Myocardial bridges are congenital anomalies. Our own experience in clinical practice points to a hereditary relationship as we have encountered many families with this condition. However, the mode of inheritance has not been elucidated thus far. As a potential biomarker for MB, one group of investigators has reported 5 micro-RNAs that showed the ability to distinguish MB patients from controls. ²²

This article describes 2 cases of young patients presenting with life-threatening ACSs, with likely a ruptured plaque as the etiology for the acute pathologic event and a MB distal to the plaque. The atherosclerotic burden in the remainder of the coronary tree of these patients remained low. In cases of relatively young patients and without significant risk factors, presenting with ACSs with an ulcerated plaque, an active investigation for the presence of an MB should be considered, as it may play a larger role in these events than we currently appreciate. Due to the fact that coronary angiography is inadequate at demonstrating an MB, IVUS should be considered as part of the investigation.
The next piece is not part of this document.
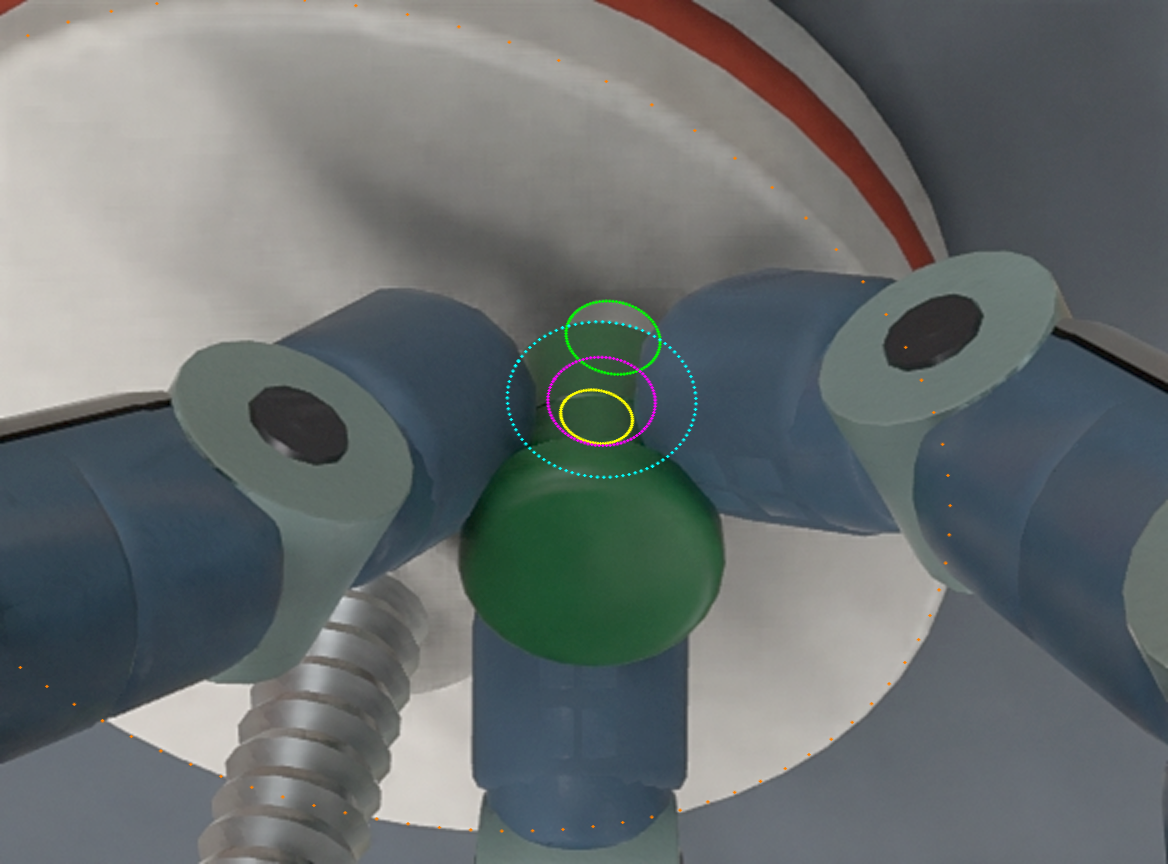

It is especially important to know of the presence of an MB if there is intention to treat the LAD percutaneously, in which case an MB is associated with worse clinical outcomes, ²³ particularly if the stent enters the MB. ²⁴ Other modalities of therapy could also be considered, if the clinical situation permits, including surgical myotomy for those with chronic angina who have failed medical therapy. We have recently shown a significant improvement in chest pain and in quality of life in a series of 50 patients who underwent successful surgical unroofing of an MB. ²⁵ In the case of a significant flow-limiting plaque, left internal mammary artery grafting to the LAD^26-28 should be considered, as well, in addition to unroofing of the entire length of the bridged arterial segment.

Conclusion

An MB is a common anatomic variant of the coronary arteries, where a portion of the artery is covered by a myocardial band. It has recently been shown to predispose to the development of an atherosclerotic plaque proximal to the bridge. It is yet unknown as to what percentage of unexplained ACS cases may be attributed to the formation of coronary plaques proximal to an MB, with subsequent plaque rupture. The cases presented here illustrate the importance of this phenomenon, especially in younger patients, and the need to consider this risk factor, indeed a congenital one, in the investigation and management of patients with an MB.